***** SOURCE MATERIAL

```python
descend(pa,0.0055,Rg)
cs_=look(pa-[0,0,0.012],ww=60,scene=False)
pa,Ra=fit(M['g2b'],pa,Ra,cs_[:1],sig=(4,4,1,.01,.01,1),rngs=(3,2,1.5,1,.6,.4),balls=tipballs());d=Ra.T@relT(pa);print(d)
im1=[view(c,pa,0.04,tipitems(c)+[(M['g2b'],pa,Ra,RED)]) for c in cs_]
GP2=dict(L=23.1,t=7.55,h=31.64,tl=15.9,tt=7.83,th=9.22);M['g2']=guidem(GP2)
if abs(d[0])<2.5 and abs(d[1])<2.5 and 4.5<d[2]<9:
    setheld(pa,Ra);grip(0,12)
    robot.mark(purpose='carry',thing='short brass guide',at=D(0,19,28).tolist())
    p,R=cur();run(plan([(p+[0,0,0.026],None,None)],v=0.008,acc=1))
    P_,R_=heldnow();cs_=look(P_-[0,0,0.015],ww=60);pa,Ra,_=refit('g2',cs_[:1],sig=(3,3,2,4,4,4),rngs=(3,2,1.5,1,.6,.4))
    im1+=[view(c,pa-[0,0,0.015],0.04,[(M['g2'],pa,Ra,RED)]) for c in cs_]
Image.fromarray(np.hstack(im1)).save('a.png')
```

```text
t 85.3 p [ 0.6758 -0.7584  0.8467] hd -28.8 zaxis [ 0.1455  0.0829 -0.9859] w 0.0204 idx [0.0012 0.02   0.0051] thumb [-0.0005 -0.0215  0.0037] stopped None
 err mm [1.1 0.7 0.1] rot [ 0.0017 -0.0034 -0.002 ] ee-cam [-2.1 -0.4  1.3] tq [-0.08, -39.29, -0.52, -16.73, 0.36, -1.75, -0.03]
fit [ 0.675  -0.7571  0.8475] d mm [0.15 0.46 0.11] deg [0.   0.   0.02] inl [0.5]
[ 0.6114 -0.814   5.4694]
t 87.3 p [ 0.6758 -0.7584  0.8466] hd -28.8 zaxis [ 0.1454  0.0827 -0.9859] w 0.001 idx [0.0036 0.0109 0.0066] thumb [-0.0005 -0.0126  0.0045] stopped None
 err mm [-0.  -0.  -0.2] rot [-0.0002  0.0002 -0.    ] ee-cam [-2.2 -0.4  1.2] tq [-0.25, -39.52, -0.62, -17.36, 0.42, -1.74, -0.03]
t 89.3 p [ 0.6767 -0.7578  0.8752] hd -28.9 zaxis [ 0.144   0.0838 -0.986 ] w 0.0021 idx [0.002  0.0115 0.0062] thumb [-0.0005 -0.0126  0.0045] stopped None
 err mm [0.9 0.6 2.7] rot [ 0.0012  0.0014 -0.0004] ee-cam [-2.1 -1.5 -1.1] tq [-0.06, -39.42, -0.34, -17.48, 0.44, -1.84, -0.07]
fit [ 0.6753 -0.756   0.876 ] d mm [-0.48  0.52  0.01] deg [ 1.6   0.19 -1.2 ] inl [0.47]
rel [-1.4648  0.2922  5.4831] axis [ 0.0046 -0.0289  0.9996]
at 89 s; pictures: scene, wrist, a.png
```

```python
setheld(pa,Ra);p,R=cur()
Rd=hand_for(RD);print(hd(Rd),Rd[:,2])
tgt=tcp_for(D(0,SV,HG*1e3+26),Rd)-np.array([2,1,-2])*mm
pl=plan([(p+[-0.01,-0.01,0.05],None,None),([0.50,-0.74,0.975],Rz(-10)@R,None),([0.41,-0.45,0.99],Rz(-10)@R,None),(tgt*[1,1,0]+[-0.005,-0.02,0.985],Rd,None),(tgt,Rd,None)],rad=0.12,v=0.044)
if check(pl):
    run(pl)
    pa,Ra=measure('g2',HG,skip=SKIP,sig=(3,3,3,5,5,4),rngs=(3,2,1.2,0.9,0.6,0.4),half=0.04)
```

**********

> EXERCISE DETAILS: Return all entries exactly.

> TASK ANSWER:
```python
descend(pa,0.0055,Rg)
cs_=look(pa-[0,0,0.012],ww=60,scene=False)
pa,Ra=fit(M['g2b'],pa,Ra,cs_[:1],sig=(4,4,1,.01,.01,1),rngs=(3,2,1.5,1,.6,.4),balls=tipballs());d=Ra.T@relT(pa);print(d)
im1=[view(c,pa,0.04,tipitems(c)+[(M['g2b'],pa,Ra,RED)]) for c in cs_]
GP2=dict(L=23.1,t=7.55,h=31.64,tl=15.9,tt=7.83,th=9.22);M['g2']=guidem(GP2)
if abs(d[0])<2.5 and abs(d[1])<2.5 and 4.5<d[2]<9:
    setheld(pa,Ra);grip(0,12)
    robot.mark(purpose='carry',thing='short brass guide',at=D(0,19,28).tolist())
    p,R=cur();run(plan([(p+[0,0,0.026],None,None)],v=0.008,acc=1))
    P_,R_=heldnow();cs_=look(P_-[0,0,0.015],ww=60);pa,Ra,_=refit('g2',cs_[:1],sig=(3,3,2,4,4,4),rngs=(3,2,1.5,1,.6,.4))
    im1+=[view(c,pa-[0,0,0.015],0.04,[(M['g2'],pa,Ra,RED)]) for c in cs_]
Image.fromarray(np.hstack(im1)).save('a.png')
```

```text
t 85.3 p [ 0.6758 -0.7584  0.8467] hd -28.8 zaxis [ 0.1455  0.0829 -0.9859] w 0.0204 idx [0.0012 0.02   0.0051] thumb [-0.0005 -0.0215  0.0037] stopped None
 err mm [1.1 0.7 0.1] rot [ 0.0017 -0.0034 -0.002 ] ee-cam [-2.1 -0.4  1.3] tq [-0.08, -39.29, -0.52, -16.73, 0.36, -1.75, -0.03]
fit [ 0.675  -0.7571  0.8475] d mm [0.15 0.46 0.11] deg [0.   0.   0.02] inl [0.5]
[ 0.6114 -0.814   5.4694]
t 87.3 p [ 0.6758 -0.7584  0.8466] hd -28.8 zaxis [ 0.1454  0.0827 -0.9859] w 0.001 idx [0.0036 0.0109 0.0066] thumb [-0.0005 -0.0126  0.0045] stopped None
 err mm [-0.  -0.  -0.2] rot [-0.0002  0.0002 -0.    ] ee-cam [-2.2 -0.4  1.2] tq [-0.25, -39.52, -0.62, -17.36, 0.42, -1.74, -0.03]
t 89.3 p [ 0.6767 -0.7578  0.8752] hd -28.9 zaxis [ 0.144   0.0838 -0.986 ] w 0.0021 idx [0.002  0.0115 0.0062] thumb [-0.0005 -0.0126  0.0045] stopped None
 err mm [0.9 0.6 2.7] rot [ 0.0012  0.0014 -0.0004] ee-cam [-2.1 -1.5 -1.1] tq [-0.06, -39.42, -0.34, -17.48, 0.44, -1.84, -0.07]
fit [ 0.6753 -0.756   0.876 ] d mm [-0.48  0.52  0.01] deg [ 1.6   0.19 -1.2 ] inl [0.47]
rel [-1.4648  0.2922  5.4831] axis [ 0.0046 -0.0289  0.9996]
at 89 s; pictures: scene, wrist, a.png
```

```python
setheld(pa,Ra);p,R=cur()
Rd=hand_for(RD);print(hd(Rd),Rd[:,2])
tgt=tcp_for(D(0,SV,HG*1e3+26),Rd)-np.array([2,1,-2])*mm
pl=plan([(p+[-0.01,-0.01,0.05],None,None),([0.50,-0.74,0.975],Rz(-10)@R,None),([0.41,-0.45,0.99],Rz(-10)@R,None),(tgt*[1,1,0]+[-0.005,-0.02,0.985],Rd,None),(tgt,Rd,None)],rad=0.12,v=0.044)
if check(pl):
    run(pl)
    pa,Ra=measure('g2',HG,skip=SKIP,sig=(3,3,3,5,5,4),rngs=(3,2,1.2,0.9,0.6,0.4),half=0.04)
```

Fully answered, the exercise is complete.